Introduction
Headlines claiming no income tax on bank FD have gone viral, promising massive relief for millions of depositors who rely on fixed deposit interest for steady income. While the Union Budget 2025 brought welcome changes to TDS rules on FD interest—raising thresholds significantly—the reality is more nuanced. Interest from bank fixed deposits remains fully taxable under “Income from Other Sources” as per your slab rate. However, the hiked TDS exemption limits mean no tax deduction at source for interest up to Rs 50,000 (non-seniors) or Rs 1 lakh (seniors), benefiting lakhs of small savers and retirees by improving cash flow and reducing compliance hassle. This update clarifies the facts, rules, and who truly gains from these income tax on FD changes.
Key Updates on Income Tax on Bank FD Interest
The Budget 2025 focused on easing TDS burdens rather than eliminating tax on FD interest entirely:
- TDS Threshold Hiked: No TDS if annual FD interest ≤ Rs 50,000 (up from Rs 40,000) for individuals; ≤ Rs 1 lakh (up from Rs 50,000) for senior citizens.
- TDS Rate: 10% if interest exceeds threshold and PAN provided; 20% without PAN.
- Taxability Unchanged: FD interest is added to total income and taxed at slab rates (0-30% plus cess).

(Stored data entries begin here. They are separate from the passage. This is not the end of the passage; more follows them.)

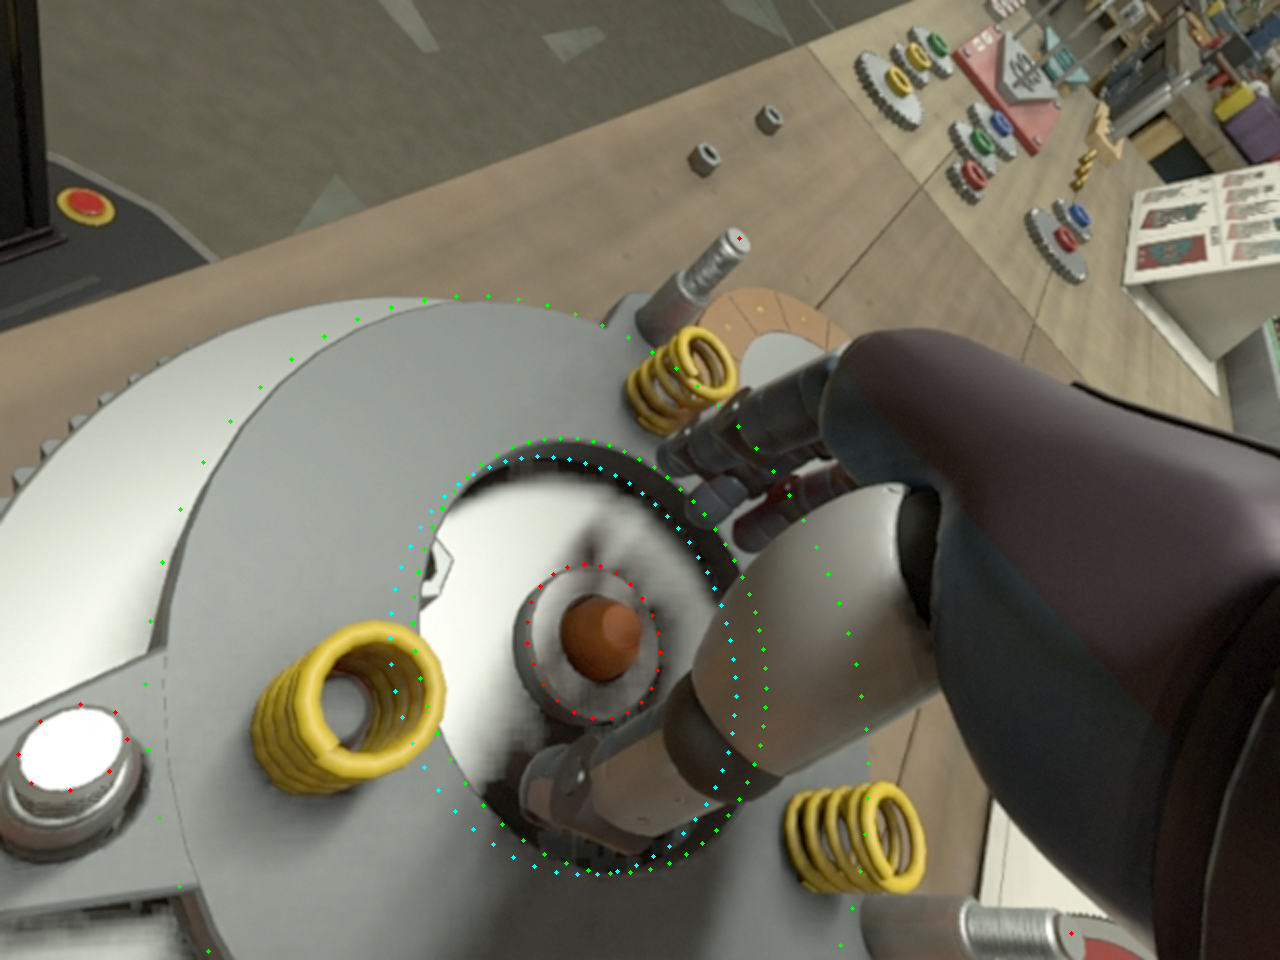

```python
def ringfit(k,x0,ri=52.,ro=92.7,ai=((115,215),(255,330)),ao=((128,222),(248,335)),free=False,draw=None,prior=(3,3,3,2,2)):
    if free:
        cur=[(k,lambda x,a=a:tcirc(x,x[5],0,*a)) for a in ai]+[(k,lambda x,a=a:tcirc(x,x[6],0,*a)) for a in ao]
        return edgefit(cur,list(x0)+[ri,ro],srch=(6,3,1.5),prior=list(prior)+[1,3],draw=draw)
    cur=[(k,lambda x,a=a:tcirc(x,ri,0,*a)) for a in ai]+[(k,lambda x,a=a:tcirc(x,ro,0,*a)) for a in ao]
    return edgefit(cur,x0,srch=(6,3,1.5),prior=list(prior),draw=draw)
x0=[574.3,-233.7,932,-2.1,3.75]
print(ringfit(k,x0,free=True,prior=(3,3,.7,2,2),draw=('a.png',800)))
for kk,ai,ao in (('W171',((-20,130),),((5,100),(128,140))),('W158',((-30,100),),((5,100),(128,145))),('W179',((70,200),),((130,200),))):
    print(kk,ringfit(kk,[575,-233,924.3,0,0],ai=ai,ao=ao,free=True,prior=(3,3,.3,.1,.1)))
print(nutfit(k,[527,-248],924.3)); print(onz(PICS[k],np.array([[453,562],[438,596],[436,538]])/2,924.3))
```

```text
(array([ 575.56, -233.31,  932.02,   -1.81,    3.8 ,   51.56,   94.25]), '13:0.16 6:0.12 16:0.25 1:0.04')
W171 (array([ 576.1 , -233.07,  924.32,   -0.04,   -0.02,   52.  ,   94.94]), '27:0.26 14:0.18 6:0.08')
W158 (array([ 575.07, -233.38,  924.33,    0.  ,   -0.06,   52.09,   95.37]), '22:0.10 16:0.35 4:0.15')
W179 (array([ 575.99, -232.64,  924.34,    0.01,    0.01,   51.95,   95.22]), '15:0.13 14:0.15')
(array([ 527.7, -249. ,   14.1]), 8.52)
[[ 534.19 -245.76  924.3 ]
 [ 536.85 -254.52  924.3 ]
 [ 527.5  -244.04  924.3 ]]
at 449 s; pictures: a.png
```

- Effective From: April 1, 2025 (FY 2025-26).
These adjustments aim to encourage savings, especially among seniors dependent on interest income, without altering core taxation.
How TDS Works on Fixed Deposit Interest Now
Banks deduct TDS when crediting/paying interest if it crosses limits:
- Non-Seniors: No TDS below Rs 50,000; 10% above.
- Seniors: No TDS below Rs 1 lakh; 10% above.
- Aggregate across all FDs in one bank; separate for each bank.
- Submit Form 15G (non-seniors) or 15H (seniors) if total income below exemption limit to avoid TDS entirely.
Example: Rs 60,000 interest (non-senior) → Rs 6,000 TDS deducted, claim credit/refund in ITR.
Who Benefits Most from These Changes
- Senior Citizens: Doubled threshold to Rs 1 lakh means many retirees face zero TDS, retaining full interest monthly/quarterly.
- Small Investors: Those earning modest interest (e.g., on Rs 10-15 lakh deposits at 7%) avoid automatic deductions.
- Low-Income Groups: If total income (including FD interest) below basic exemption (Rs 4 lakh new regime), get TDS refund via ITR.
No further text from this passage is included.